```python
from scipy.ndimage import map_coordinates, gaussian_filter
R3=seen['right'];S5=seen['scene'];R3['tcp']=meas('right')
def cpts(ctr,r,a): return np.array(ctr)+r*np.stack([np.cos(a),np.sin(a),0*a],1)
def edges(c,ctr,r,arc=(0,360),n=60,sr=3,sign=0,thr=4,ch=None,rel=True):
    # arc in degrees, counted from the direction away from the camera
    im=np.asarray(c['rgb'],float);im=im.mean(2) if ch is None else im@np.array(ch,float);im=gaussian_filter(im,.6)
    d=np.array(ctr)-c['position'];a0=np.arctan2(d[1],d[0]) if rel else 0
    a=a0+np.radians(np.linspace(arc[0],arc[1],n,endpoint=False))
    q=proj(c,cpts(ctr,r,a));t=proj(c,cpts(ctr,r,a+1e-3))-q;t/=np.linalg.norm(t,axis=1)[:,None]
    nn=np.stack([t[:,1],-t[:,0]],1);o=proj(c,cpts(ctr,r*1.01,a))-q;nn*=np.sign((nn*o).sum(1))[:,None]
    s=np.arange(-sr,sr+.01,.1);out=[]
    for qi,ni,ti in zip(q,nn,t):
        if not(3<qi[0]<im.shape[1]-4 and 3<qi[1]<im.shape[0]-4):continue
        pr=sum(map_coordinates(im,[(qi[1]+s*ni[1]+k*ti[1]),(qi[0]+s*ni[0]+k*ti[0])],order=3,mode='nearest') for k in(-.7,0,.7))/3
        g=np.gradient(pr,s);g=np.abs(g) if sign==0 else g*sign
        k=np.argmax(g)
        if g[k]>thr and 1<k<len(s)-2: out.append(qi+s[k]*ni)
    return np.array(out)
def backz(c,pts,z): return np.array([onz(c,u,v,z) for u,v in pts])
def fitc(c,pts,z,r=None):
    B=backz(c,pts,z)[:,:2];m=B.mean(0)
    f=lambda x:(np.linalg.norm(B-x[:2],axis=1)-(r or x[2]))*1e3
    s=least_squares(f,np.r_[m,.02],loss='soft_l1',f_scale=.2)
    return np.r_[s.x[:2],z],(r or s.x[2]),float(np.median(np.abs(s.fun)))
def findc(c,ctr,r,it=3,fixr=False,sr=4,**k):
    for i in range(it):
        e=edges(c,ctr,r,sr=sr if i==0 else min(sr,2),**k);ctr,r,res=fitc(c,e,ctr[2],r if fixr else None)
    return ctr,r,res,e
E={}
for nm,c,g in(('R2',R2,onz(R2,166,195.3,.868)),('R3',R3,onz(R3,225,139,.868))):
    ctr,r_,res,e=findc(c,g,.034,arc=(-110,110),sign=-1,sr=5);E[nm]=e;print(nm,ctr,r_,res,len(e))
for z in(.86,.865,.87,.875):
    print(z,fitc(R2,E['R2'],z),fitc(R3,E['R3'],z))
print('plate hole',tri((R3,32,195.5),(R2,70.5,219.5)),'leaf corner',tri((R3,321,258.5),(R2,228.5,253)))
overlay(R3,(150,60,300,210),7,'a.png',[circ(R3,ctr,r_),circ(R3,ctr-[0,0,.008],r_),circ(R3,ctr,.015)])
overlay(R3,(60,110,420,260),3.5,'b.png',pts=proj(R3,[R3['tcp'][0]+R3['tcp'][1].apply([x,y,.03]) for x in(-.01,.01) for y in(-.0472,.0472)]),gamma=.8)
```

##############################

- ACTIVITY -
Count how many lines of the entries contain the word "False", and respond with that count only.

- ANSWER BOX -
2